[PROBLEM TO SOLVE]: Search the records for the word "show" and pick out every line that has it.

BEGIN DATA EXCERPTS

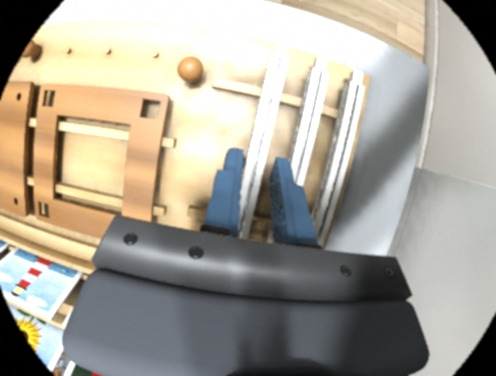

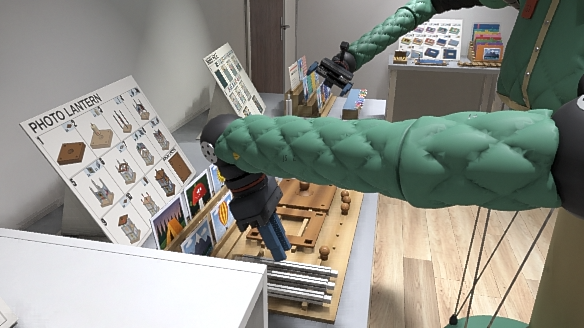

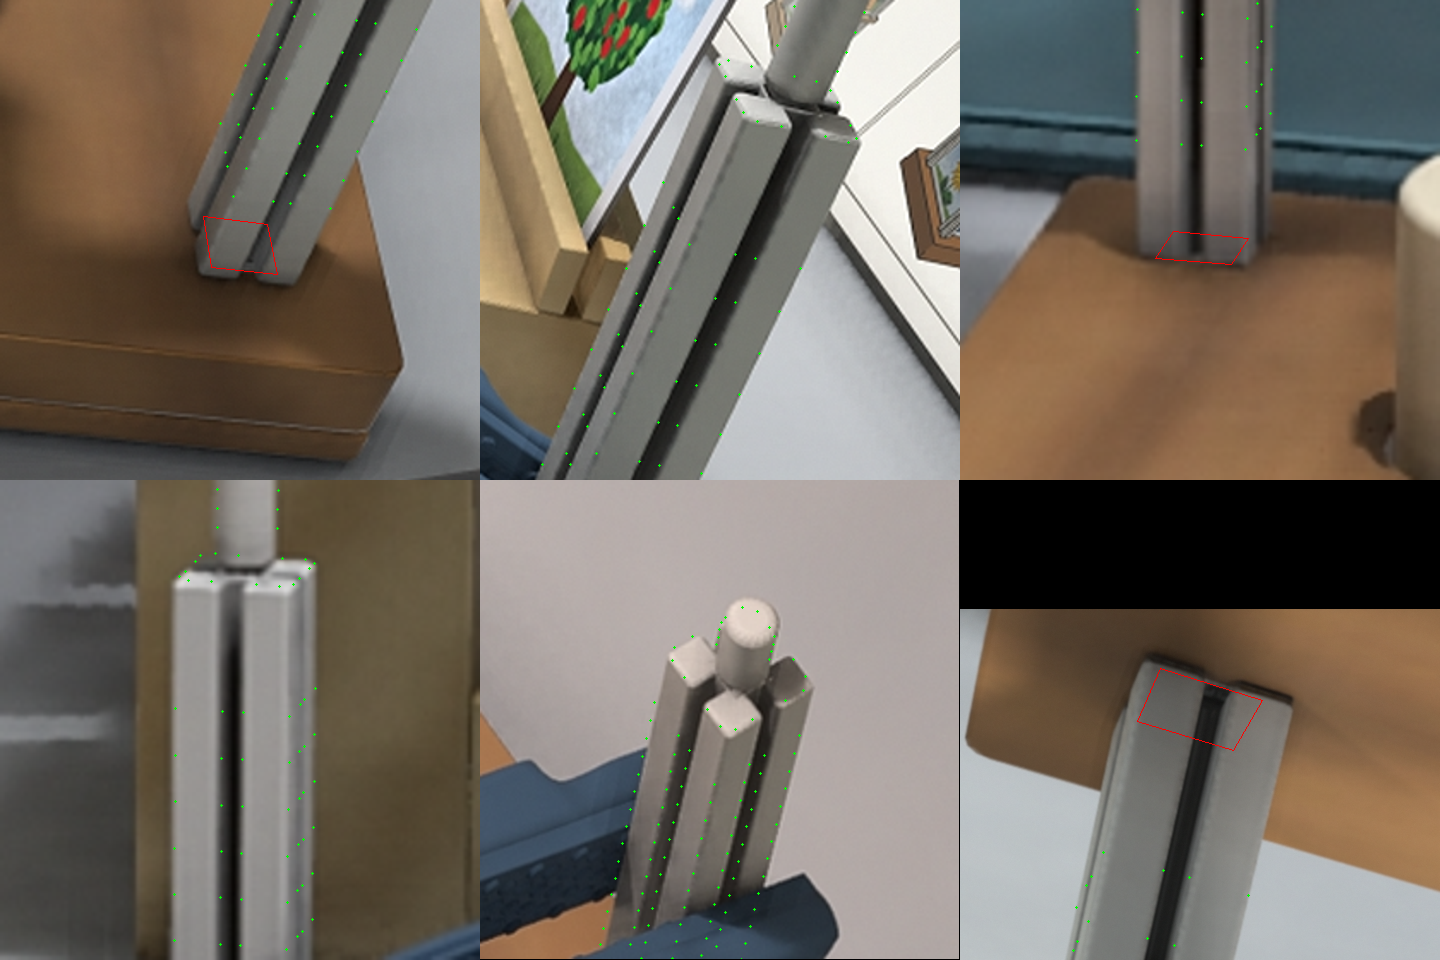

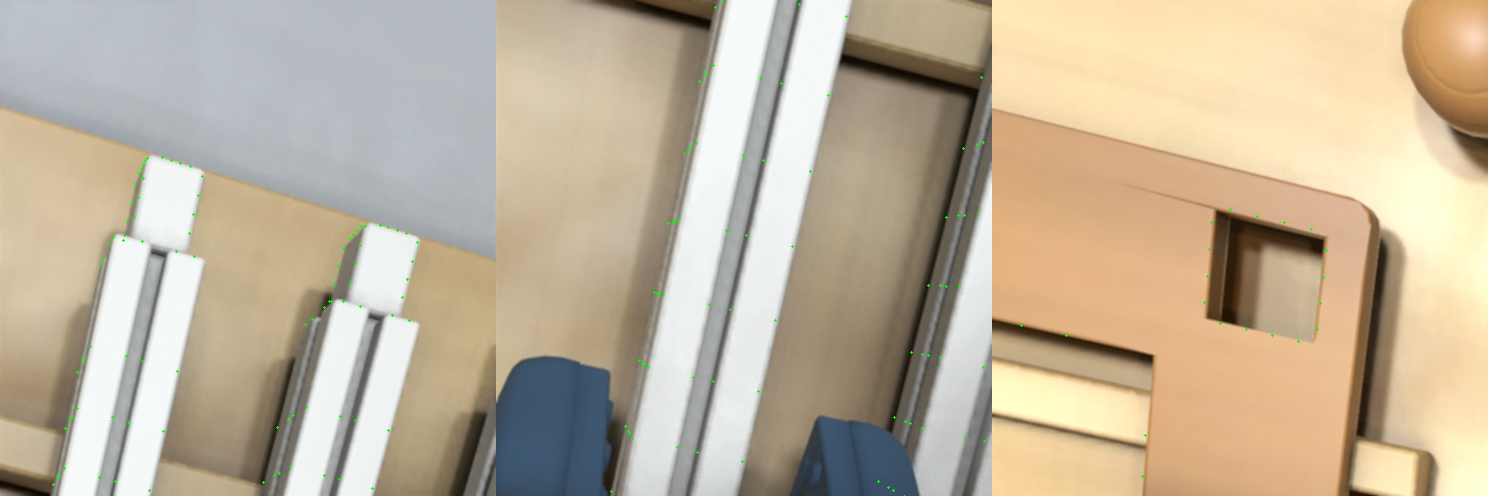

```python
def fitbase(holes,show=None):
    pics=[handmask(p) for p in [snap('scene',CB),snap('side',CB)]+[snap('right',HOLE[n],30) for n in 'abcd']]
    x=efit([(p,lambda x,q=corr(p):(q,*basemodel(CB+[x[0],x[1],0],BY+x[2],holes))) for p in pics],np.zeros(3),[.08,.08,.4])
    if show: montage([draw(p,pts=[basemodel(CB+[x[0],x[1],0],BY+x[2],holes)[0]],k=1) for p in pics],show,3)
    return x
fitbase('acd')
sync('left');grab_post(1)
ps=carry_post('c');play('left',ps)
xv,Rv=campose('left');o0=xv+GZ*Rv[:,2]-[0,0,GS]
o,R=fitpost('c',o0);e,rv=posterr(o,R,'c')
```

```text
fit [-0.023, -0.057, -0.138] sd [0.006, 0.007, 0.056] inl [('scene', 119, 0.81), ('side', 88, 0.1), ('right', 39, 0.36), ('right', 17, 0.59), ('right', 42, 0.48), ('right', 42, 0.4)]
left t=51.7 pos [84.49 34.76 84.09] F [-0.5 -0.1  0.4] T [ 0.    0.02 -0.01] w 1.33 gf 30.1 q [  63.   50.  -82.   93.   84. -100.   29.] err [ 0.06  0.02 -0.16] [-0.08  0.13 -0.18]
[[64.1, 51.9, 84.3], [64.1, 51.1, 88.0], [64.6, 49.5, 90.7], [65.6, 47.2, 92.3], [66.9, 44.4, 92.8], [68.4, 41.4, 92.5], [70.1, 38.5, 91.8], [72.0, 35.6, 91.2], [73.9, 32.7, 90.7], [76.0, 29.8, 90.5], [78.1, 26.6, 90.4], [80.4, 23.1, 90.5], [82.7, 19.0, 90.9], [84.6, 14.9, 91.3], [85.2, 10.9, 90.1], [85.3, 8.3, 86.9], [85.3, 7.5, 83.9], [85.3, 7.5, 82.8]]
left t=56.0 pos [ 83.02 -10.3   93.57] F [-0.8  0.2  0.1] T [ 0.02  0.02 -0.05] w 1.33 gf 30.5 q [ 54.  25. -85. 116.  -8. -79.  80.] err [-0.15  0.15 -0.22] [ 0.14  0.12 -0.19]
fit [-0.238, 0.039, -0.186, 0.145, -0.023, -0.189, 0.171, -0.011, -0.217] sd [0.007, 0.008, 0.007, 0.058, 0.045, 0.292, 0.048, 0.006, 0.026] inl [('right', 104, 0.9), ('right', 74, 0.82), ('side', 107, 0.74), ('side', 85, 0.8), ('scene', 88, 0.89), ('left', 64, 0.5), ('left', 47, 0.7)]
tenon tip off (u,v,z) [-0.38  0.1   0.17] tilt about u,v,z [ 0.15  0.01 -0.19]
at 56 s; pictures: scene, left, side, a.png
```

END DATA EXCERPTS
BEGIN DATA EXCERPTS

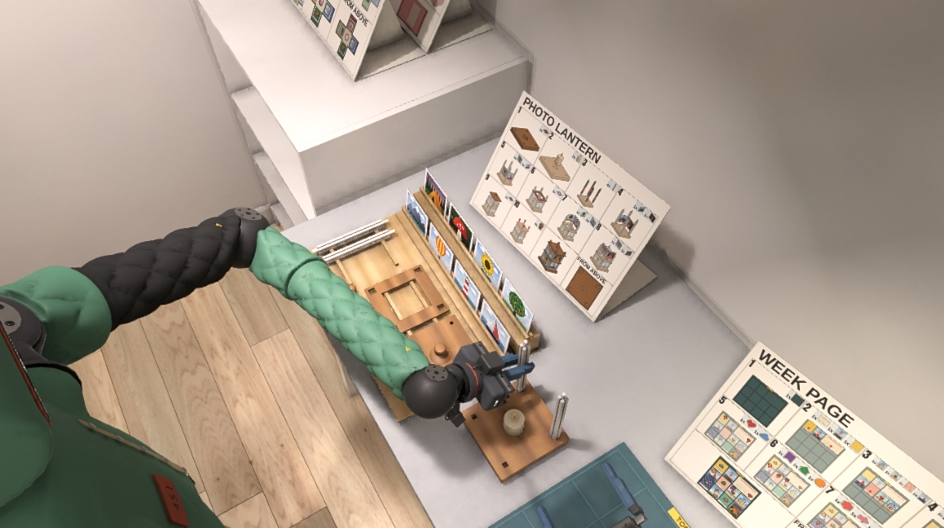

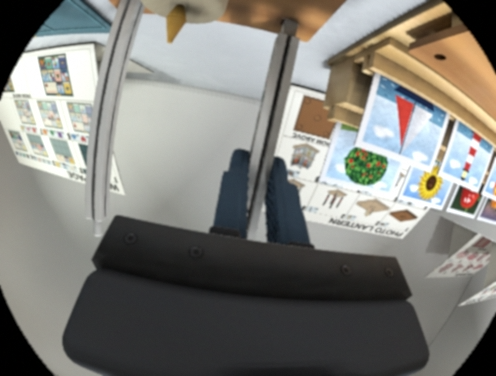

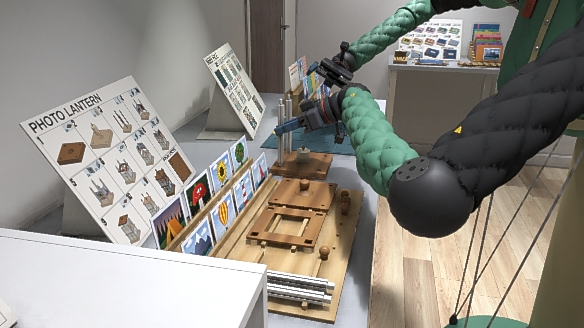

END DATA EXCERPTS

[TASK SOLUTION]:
def fitbase(holes,show=None):
    if show: montage([draw(p,pts=[basemodel(CB+[x[0],x[1],0],BY+x[2],holes)[0]],k=1) for p in pics],show,3)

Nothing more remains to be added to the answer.